We first should observe the following fact:Let $\varphi=(\varphi^1,...,\varphi^n)$ be a holomorphic map $U\rightarrow\mathbb C^n$ of some connected open neighbourhood $U\subset\mathbb C^n$of the origin,such that $\varphi ^n(z_1,...,z_{n-1},0)=0$ for all $(z_1,...,z_{n-1},0)\in U$.Then using identify theorem,we have $\varphi ^n(z)=z_n\cdot h(z_1,...,z_n)$,where $h(z_1,...,z_n)$ is a power series in $z_1,...,z_n$.Hence,

$$\frac {\partial\varphi^n} {\partial z_k} (z_1,...,z_{n-1},0)=\begin{cases} 0&\mbox{for } k\mbox { $=1,...,n-1$}\\h(z_1,...,z_{n-1},0) &\mbox{for }k=n \end{cases} $$

Now,let us apply this to our situation. We may fix local coordinates $\varphi _i:U_i\cong\varphi_{i}(U_i)\subset\mathbb C^n$,such that $\varphi_{i}(U_i\cap V)= \left\{\ (z_1,...,z_n)\in\varphi_i(U_i)\, |\,z_n=0 \right\}$.Since $V$ is defined by $f_i$ on $U_i$,we get $f_i=\varphi_i^{n}$.
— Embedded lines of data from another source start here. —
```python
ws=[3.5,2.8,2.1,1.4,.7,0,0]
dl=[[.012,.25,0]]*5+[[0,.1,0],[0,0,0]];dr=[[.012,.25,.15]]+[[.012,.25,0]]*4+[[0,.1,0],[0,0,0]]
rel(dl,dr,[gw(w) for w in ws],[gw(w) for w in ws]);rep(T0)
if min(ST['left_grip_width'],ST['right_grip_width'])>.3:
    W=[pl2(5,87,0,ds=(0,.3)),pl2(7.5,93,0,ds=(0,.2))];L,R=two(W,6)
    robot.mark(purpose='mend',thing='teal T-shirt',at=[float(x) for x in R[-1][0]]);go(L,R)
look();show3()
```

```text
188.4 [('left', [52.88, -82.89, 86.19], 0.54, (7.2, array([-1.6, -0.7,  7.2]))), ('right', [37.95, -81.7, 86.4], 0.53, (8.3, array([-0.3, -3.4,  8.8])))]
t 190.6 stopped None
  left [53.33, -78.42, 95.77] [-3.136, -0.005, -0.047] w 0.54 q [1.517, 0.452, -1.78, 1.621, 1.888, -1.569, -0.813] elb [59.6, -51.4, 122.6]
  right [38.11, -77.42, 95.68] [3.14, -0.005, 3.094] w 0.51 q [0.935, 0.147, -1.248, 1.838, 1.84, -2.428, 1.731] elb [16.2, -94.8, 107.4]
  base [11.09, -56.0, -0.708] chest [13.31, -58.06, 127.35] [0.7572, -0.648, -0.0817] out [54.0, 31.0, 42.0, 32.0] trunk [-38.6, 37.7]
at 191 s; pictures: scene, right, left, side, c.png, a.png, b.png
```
Also,it is easy to verify that the transition maps $\varphi_{ij}:\varphi_j(U_i\cap U_j)\cong\varphi_i(U_i\cap\ U_j)$ have the above property!
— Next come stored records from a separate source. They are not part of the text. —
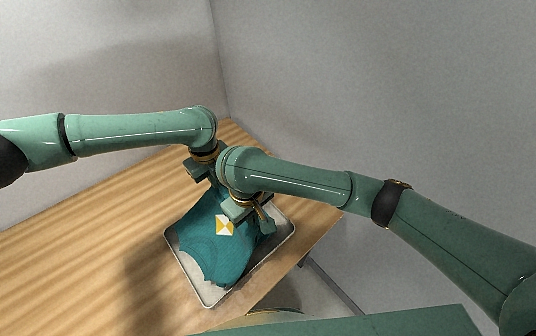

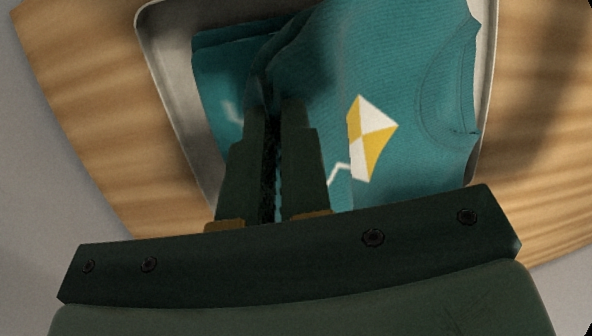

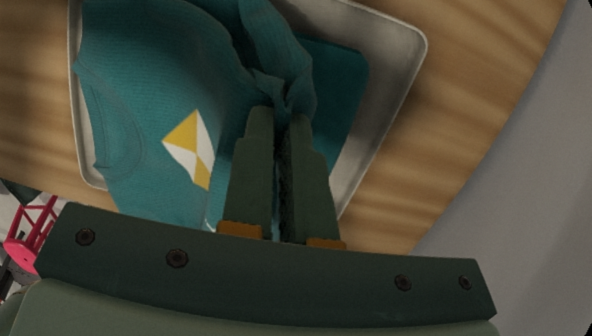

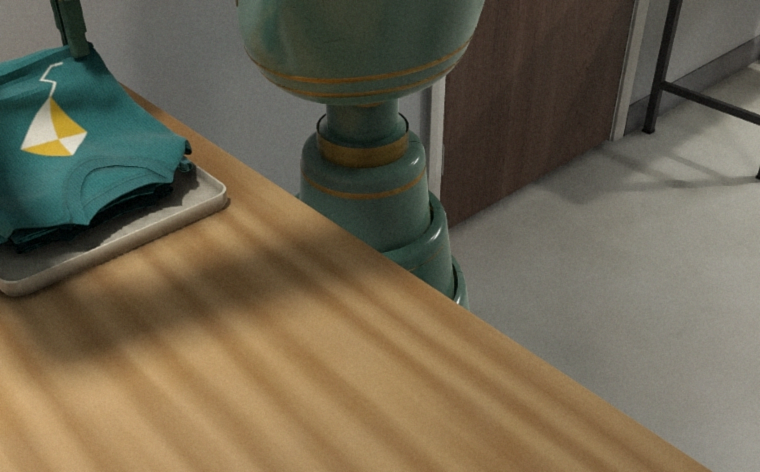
So,on $V\cap\ U_i\cap\ U_j$,$$df_i(x)=d(\varphi_{ij}\circ\varphi_j)^n(x)=\frac {\partial\varphi_{ij}^{n}} {\partial z_n}dz_n\circ \varphi_j(x)=h(z_1,...,z_{n-1},0)dz_n\circ \varphi_j(x)$$ is a section of $\mathcal N_V^*$, we have $f_i/f_j=f _{ij}$,so $df_i=f_{ij}df_j+f_{j}df_{ij}=f_{ij}df_j$.Using cocycle condition,we can solve this problem.

Answer 4

Here is yet another way to look at this.

Since $df_i = f_{ij} df_j$ on $V\cap U_i\cap U_j$, we have that $f_i^{-1} df_i = f_j^{-1} df_j$ on $V\cap U_i\cap U_j$. This equality allows us to build a global meromorphic section of $N_V^*$, say $s: V\to \mathcal{M}\otimes_{\mathcal{O}} N_V^*$ with $s|_{V\cap U_i}=f_i^{-1}df_i$.
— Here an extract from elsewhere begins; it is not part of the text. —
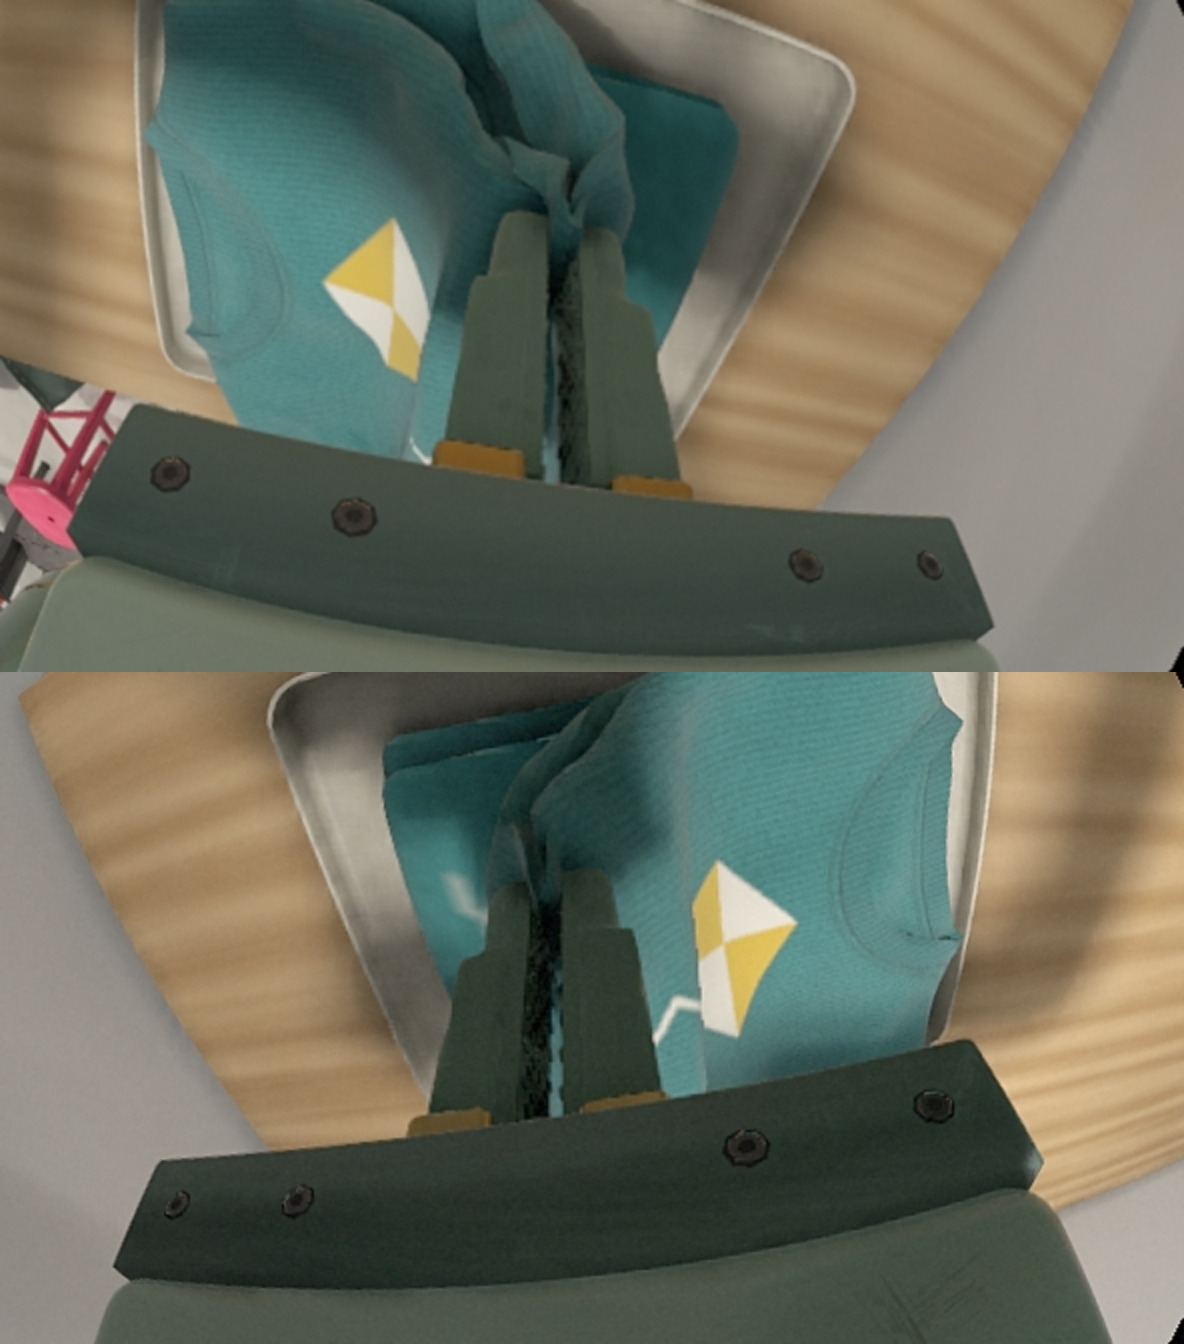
Now, the defining functions $\{f_i,U_i\}$ of $V$ are holomorphic and trivially respect the cocycle condition $f_i=f_{ij}f_j$ on $U_i\cap U_j$ so they induce a global section of $[V]$ in $M$. Call it $f : M\to [V]$. Note that $f|_V$ is a global section of $[V]|_V$. Also, recall that the way the section is induced is by composing each $f_i$ with the inverse of the trivialization on $U_i$, say $\phi_i^{-1}$, so that $f|_{U_i} = \phi_i^{-1} f_i$

We combine the sections $s$ and $f|_V$ into a meromorphic section of $N_V^* \otimes [V]|_V$ by tensoring : $s\otimes_{\mathcal{O}}f|_V$. The claim is that the section is holomorphic and non-vanishing. This should be clear as on each patch $U_i$, we have $s\otimes_{\mathcal{O}}f|_V = f_i^{-1}df_i \otimes_{\mathcal{O}} \phi^{-1}_if_i = df_i\otimes_\mathcal{O} \phi_{i}^{-1}$ (Since $f_i$ is holomorphic and $\phi_i$ is $\mathbb{C}$-linear on each fiber). Finally, $\phi_i^{-1}$ is non-vanishing (since it's invertible) and holomorphic.

So we have found a global section of $N_V^* \otimes [V]|_V$ that is both holomorphic and non-vanishing, implying that it must be the trivial bundle.